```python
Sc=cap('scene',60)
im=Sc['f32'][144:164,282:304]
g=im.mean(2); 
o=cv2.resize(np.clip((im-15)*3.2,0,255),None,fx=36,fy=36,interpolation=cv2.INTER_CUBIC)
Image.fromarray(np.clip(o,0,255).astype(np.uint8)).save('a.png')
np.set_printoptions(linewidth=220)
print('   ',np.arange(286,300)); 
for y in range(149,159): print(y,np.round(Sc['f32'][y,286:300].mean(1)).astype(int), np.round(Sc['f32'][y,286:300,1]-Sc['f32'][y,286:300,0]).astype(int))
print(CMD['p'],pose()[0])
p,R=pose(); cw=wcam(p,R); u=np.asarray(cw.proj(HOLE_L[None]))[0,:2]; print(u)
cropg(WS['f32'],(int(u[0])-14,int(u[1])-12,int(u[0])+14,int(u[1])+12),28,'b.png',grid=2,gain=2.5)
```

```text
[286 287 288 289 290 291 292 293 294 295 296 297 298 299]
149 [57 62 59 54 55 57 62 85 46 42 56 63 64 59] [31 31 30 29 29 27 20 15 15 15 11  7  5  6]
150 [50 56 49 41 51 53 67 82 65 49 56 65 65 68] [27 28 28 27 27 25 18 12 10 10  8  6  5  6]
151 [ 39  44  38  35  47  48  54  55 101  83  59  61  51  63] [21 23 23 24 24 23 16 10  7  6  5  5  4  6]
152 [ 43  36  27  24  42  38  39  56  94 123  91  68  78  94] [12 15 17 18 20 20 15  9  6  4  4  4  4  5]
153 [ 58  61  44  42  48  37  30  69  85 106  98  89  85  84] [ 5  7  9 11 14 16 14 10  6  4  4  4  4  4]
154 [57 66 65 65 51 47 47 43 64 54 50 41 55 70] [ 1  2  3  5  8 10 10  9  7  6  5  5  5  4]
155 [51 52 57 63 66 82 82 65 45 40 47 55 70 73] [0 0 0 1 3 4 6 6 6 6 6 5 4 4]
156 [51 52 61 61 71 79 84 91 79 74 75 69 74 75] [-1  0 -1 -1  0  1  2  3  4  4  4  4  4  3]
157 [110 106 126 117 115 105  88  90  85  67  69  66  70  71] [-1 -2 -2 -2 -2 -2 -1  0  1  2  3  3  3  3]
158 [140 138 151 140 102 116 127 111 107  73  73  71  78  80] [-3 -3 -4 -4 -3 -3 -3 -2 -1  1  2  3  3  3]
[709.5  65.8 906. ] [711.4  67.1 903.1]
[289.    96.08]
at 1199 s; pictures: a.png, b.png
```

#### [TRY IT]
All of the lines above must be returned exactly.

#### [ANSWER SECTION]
```python
Sc=cap('scene',60)
im=Sc['f32'][144:164,282:304]
g=im.mean(2); 
o=cv2.resize(np.clip((im-15)*3.2,0,255),None,fx=36,fy=36,interpolation=cv2.INTER_CUBIC)
Image.fromarray(np.clip(o,0,255).astype(np.uint8)).save('a.png')
np.set_printoptions(linewidth=220)
print('   ',np.arange(286,300)); 
for y in range(149,159): print(y,np.round(Sc['f32'][y,286:300].mean(1)).astype(int), np.round(Sc['f32'][y,286:300,1]-Sc['f32'][y,286:300,0]).astype(int))
print(CMD['p'],pose()[0])
p,R=pose(); cw=wcam(p,R); u=np.asarray(cw.proj(HOLE_L[None]))[0,:2]; print(u)
cropg(WS['f32'],(int(u[0])-14,int(u[1])-12,int(u[0])+14,int(u[1])+12),28,'b.png',grid=2,gain=2.5)
```

```text
[286 287 288 289 290 291 292 293 294 295 296 297 298 299]
149 [57 62 59 54 55 57 62 85 46 42 56 63 64 59] [31 31 30 29 29 27 20 15 15 15 11  7  5  6]
150 [50 56 49 41 51 53 67 82 65 49 56 65 65 68] [27 28 28 27 27 25 18 12 10 10  8  6  5  6]
151 [ 39  44  38  35  47  48  54  55 101  83  59  61  51  63] [21 23 23 24 24 23 16 10  7  6  5  5  4  6]
152 [ 43  36  27  24  42  38  39  56  94 123  91  68  78  94] [12 15 17 18 20 20 15  9  6  4  4  4  4  5]
153 [ 58  61  44  42  48  37  30  69  85 106  98  89  85  84] [ 5  7  9 11 14 16 14 10  6  4  4  4  4  4]
154 [57 66 65 65 51 47 47 43 64 54 50 41 55 70] [ 1  2  3  5  8 10 10  9  7  6  5  5  5  4]
155 [51 52 57 63 66 82 82 65 45 40 47 55 70 73] [0 0 0 1 3 4 6 6 6 6 6 5 4 4]
156 [51 52 61 61 71 79 84 91 79 74 75 69 74 75] [-1  0 -1 -1  0  1  2  3  4  4  4  4  4  3]
157 [110 106 126 117 115 105  88  90  85  67  69  66  70  71] [-1 -2 -2 -2 -2 -2 -1  0  1  2  3  3  3  3]
158 [140 138 151 140 102 116 127 111 107  73  73  71  78  80] [-3 -3 -4 -4 -3 -3 -3 -2 -1  1  2  3  3  3]
[709.5  65.8 906. ] [711.4  67.1 903.1]
[289.    96.08]
at 1199 s; pictures: a.png, b.png
```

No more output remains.